Perrin, a lecturer in New Testament at Wheaton College, and former research assistant to N.T. Wright, takes on Ehrman in particular and the sceptics in general in this useful volume. He does so by offering an easy to read account of various themes: history, theology, hermeneutics and textual criticism.

Lost in Transmission?: What We Can Know About the Words of Jesus by Perrin, Nicholas (Author)

Perrin notes that his journey of faith is the opposite of Ehrman. Perrin started off an agnostic but eventually became an evangelical Christian. Ehrman began as an evangelical but is now an agnostic. Perrin describes his spiritual journey, and along the way shows how most of the major themes of Ehrman and the sceptics are simply mistaken.

Consider the nature of the four Gospels. Are they selective accounts of the life of Jesus? Yes. Does that mean they are therefore unreliable? No. Perrin reminds us that all historians are selective, and therefore interpretive. There is no such thing as purely objective history. But being interpretative does not equate to being fast and loose with the facts of history.

The Gospel writers clearly wrote with a theological purpose in mind. But they also wrote with a high view of history. Theological and historical purposes can combine in the Gospel accounts, with no loss of factual accuracy.

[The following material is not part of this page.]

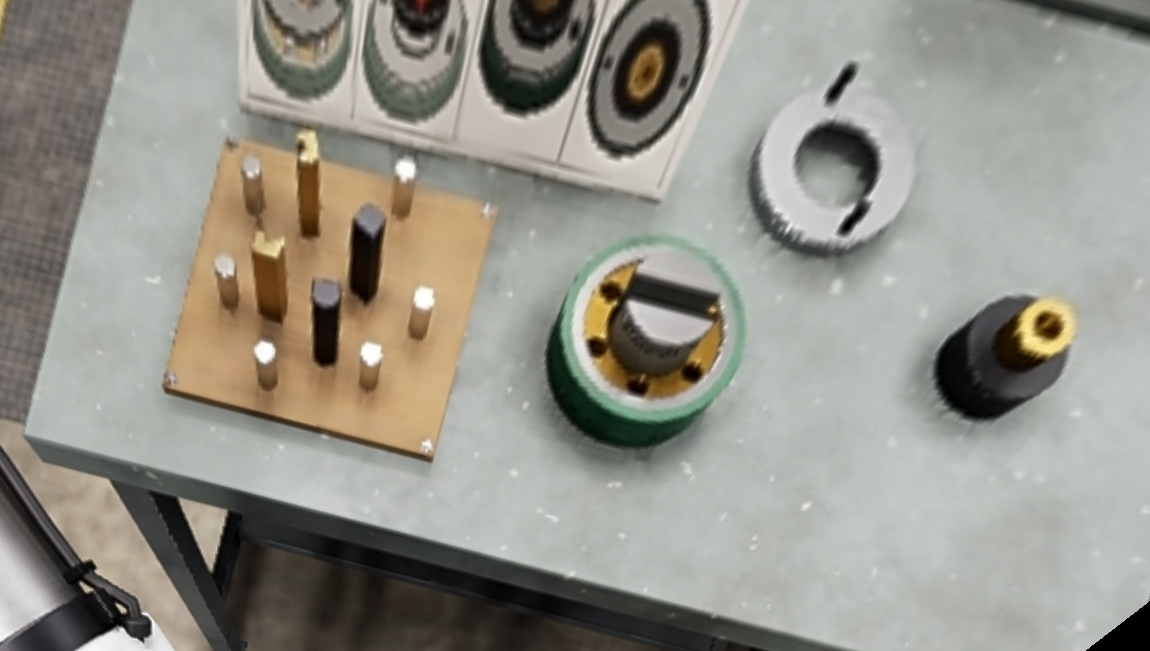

Ehrman tries to make a false dichotomy between seeing the Gospel writings as either the words of God or the words of men. But Christians have always held that they are both. The biblical understanding of inspiration contains both elements, just as does our understanding of the person of Jesus as being both fully human and fully divine.

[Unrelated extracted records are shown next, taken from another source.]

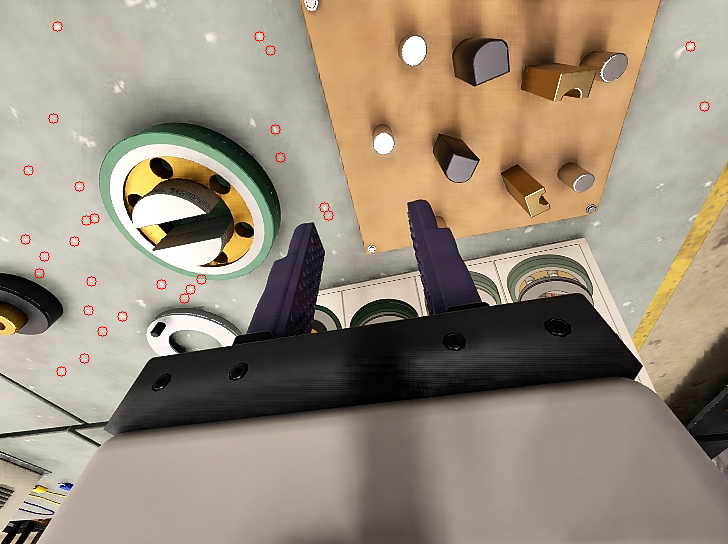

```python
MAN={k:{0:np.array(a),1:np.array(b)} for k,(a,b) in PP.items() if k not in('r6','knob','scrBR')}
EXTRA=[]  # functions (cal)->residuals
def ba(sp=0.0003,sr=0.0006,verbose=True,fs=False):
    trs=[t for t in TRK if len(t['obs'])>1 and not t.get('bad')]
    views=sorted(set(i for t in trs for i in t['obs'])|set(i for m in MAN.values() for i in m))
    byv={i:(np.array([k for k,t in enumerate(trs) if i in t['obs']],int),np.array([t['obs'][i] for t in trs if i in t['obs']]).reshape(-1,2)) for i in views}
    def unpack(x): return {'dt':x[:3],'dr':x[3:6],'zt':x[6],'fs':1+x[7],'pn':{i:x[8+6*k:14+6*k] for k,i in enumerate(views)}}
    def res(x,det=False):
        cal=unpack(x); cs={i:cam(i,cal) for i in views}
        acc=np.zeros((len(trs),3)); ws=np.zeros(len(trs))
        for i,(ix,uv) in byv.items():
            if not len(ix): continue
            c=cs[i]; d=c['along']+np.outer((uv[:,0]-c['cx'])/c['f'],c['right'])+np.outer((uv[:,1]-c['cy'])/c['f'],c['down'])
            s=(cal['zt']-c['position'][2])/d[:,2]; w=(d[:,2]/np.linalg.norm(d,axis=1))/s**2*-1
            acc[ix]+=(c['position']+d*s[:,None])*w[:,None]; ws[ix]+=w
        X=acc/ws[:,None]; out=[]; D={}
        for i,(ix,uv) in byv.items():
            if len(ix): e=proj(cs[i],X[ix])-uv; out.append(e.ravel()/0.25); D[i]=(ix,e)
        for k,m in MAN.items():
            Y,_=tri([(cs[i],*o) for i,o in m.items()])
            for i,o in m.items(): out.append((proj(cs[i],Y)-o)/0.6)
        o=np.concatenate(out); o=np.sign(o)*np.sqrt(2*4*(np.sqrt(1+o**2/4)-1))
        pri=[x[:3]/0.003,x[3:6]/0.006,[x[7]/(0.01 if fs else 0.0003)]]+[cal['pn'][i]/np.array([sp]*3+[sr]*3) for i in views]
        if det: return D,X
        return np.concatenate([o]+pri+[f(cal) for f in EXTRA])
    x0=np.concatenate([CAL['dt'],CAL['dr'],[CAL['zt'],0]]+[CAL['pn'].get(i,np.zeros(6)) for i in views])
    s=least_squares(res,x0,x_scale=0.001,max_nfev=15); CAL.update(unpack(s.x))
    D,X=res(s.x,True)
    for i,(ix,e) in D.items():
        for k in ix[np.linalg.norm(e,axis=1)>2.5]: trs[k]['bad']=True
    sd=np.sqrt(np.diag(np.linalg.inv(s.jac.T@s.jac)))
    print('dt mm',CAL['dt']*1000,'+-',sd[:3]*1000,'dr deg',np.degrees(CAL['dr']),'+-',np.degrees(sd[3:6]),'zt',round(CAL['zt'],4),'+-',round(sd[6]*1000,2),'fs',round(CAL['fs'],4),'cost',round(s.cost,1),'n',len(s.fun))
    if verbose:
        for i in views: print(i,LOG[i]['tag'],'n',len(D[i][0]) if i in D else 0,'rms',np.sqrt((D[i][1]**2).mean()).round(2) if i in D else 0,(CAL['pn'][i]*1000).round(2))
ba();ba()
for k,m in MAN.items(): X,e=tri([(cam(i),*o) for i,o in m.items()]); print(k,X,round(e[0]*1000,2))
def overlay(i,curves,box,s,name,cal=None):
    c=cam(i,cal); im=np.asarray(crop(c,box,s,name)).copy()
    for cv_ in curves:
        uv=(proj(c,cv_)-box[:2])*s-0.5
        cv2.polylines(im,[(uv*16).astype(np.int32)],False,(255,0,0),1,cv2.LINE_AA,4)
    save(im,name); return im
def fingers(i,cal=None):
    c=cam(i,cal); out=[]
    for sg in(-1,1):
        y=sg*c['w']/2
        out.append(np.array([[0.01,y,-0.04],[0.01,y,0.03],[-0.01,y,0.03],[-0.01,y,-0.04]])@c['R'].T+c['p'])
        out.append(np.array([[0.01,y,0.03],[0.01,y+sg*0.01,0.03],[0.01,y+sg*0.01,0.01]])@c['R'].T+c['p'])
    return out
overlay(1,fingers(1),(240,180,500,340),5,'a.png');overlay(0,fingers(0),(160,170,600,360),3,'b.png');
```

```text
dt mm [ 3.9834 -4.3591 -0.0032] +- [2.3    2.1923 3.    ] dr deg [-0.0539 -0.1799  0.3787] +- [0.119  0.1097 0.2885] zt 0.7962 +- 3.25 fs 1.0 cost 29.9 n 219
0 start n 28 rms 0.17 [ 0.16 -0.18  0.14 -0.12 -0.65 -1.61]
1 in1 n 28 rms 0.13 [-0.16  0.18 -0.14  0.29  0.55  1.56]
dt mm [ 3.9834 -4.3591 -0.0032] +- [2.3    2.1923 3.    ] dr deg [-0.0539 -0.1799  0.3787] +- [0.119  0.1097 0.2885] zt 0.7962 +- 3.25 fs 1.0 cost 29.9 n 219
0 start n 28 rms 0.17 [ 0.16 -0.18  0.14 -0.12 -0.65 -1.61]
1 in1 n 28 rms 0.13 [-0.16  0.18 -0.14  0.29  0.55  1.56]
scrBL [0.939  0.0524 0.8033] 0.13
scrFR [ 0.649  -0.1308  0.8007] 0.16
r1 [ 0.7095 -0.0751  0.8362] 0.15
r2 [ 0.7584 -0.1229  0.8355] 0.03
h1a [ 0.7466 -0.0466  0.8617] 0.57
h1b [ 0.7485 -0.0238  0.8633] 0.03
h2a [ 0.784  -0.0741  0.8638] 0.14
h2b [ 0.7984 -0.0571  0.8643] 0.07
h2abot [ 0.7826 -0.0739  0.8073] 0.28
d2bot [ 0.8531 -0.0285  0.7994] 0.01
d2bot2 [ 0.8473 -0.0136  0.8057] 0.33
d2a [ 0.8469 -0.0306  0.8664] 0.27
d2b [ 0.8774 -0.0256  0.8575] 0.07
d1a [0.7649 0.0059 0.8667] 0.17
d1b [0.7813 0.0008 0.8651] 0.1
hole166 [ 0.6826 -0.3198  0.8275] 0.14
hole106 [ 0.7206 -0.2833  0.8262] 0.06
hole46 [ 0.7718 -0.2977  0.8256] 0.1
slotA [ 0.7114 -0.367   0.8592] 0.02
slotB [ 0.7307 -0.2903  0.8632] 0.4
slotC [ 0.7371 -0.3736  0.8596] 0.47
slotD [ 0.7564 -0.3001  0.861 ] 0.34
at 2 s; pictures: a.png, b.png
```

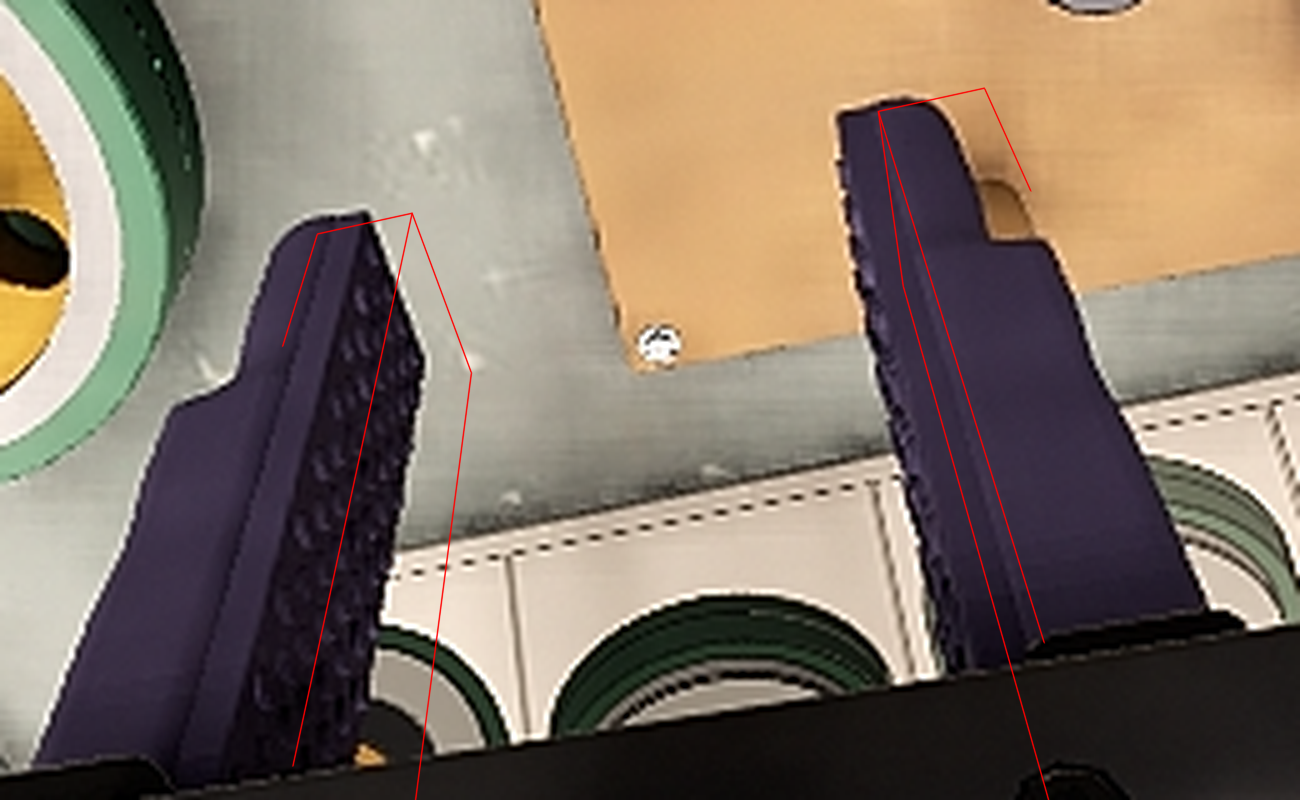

Perrin also looks briefly at the claims of some radicals who doubt that Jesus even existed. These claims are quickly dismissed. First, no serious New Testament scholar anywhere denies the existence of Jesus. Second, the claim of critics that Christianity simply borrowed from other pagan mystery religions is fraught with danger.

Borrowing always takes place to some degree, but that does not minimise the truth claims of Christianity or imply bare dependency. If Christianity is in fact true, we would expect the faith to “resonate with the deepest longings of humanity,” says Perrin, “using some of the very same imagery that humanity has latched onto in order to express those longings”. Third, the similarities are at best superficial, not deep-seated.

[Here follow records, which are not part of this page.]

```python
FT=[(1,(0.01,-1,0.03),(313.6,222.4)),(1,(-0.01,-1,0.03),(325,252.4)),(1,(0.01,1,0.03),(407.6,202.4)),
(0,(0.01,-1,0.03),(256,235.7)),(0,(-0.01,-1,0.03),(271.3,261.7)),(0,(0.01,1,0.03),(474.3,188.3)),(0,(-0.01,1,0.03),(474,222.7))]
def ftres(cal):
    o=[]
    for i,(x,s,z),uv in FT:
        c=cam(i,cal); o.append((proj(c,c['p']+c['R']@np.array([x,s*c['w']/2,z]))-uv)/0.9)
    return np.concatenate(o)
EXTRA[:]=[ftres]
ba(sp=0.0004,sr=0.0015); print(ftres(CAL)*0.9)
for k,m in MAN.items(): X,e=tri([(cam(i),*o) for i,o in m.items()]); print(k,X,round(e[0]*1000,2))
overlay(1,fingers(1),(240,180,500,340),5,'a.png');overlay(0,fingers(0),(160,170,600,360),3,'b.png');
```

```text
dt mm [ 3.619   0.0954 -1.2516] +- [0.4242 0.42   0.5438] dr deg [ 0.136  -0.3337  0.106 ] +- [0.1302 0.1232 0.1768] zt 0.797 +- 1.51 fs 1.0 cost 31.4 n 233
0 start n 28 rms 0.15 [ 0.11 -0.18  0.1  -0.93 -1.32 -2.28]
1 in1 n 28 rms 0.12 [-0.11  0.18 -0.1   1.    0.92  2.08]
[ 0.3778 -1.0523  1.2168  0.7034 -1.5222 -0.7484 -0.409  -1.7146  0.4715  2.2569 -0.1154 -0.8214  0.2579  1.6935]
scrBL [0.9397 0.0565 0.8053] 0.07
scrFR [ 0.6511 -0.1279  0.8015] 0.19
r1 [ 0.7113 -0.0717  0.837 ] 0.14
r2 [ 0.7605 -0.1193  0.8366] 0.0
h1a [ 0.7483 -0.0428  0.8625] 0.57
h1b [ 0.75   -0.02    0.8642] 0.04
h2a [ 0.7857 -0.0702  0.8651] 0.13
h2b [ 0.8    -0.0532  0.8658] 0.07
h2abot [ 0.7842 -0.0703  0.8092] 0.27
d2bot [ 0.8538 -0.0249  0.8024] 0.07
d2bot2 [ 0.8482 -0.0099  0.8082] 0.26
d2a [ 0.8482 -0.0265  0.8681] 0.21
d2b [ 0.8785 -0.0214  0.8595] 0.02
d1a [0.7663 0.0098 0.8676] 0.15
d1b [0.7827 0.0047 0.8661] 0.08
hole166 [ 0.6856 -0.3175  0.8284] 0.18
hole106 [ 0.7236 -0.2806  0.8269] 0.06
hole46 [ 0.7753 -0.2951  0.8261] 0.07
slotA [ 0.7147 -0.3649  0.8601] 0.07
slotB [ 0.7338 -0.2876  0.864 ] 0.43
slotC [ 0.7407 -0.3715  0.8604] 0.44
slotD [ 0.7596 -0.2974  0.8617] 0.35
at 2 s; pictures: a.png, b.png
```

So too are the supposed similarities between the various Gnostic gospels and our canonical Gospels. The biblical Gospels were all penned within the first century, just decades after the life of Christ. The Gnostic gospels were primarily second and third century documents.

The Gnostics taught that the body was bad, and the spirit had to be liberated from it. The Christian Gospels teach the importance of the body, and the fact that God became flesh (the Incarnation). Gnosticism teaches salvation by special knowledge and ideas. Christianity says salvation comes by God coming in the flesh, and living among us, dying and rising again.

Perrin argues that Ehrman not only exaggerates the frequency of textual corruptions, but the implications of those as well. For example, we have serious questions about less than one percent of what Jesus said in the Gospel of Mark. And textual criticism is helping us to continue to get a better handle on the original texts. The transmission of the words of Jesus may not be perfect, but it is certainly adequate.

In sum, the journey from the words of Jesus to the Bibles we have today is undeniably a long and complex one. But we can still argue that the words and deeds of Jesus are for the most part faithfully contained in the New Testament writings. There is some static between what Jesus originally said and what we read today. But, as Perrin demonstrates, “Jesus’ voice is preserved in the transmission”.

This is not a detailed rebuttal of the Ehrman book. For that one should consult Timothy Paul Jones, Misquoting Truth: A Guide to the Fallacies of Bart Ehrman’s ‘Misquoting Jesus’ (IVP, 2007). Instead it offers a much broader look at the issues involved. It is a helpful volume both for believers and unbelievers. Although brief (just under 200 pages), it gives both groups some solid material to use in considering what Jesus is like and what he said, and how we can know that with a high degree of confidence.